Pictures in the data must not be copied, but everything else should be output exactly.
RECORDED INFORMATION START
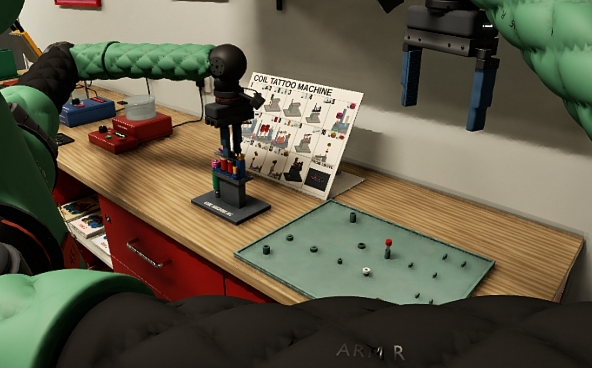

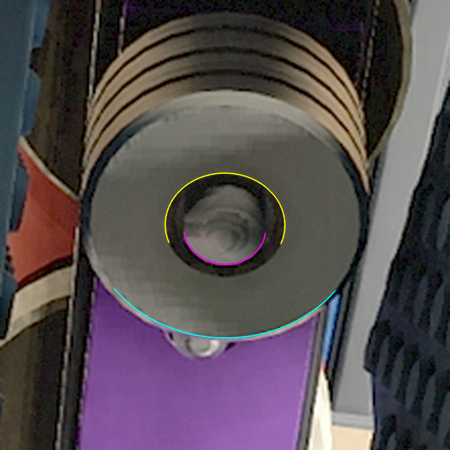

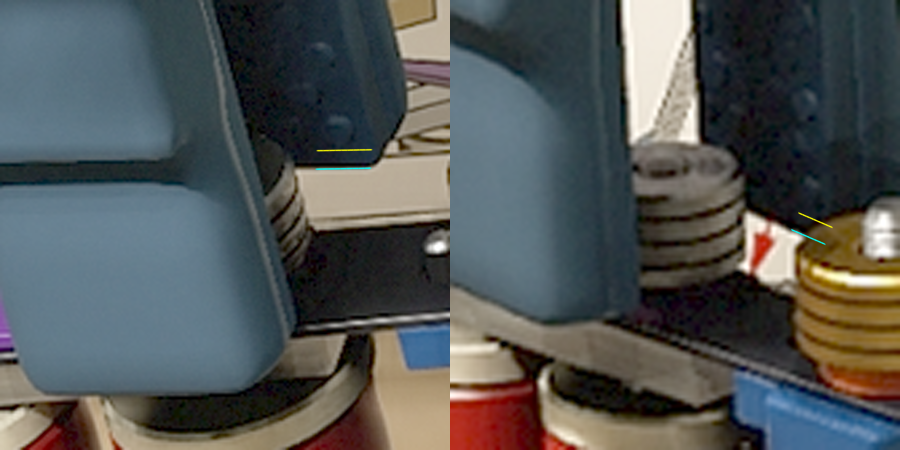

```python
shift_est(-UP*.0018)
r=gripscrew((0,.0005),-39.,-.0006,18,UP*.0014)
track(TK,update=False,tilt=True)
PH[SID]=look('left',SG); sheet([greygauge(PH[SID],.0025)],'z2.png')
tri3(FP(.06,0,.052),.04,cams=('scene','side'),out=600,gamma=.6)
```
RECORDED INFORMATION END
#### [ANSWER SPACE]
```python
shift_est(-UP*.0018)
r=gripscrew((0,.0005),-39.,-.0006,18,UP*.0014)
track(TK,update=False,tilt=True)
PH[SID]=look('left',SG); sheet([greygauge(PH[SID],.0025)],'z2.png')
tri3(FP(.06,0,.052),.04,cams=('scene','side'),out=600,gamma=.6)
```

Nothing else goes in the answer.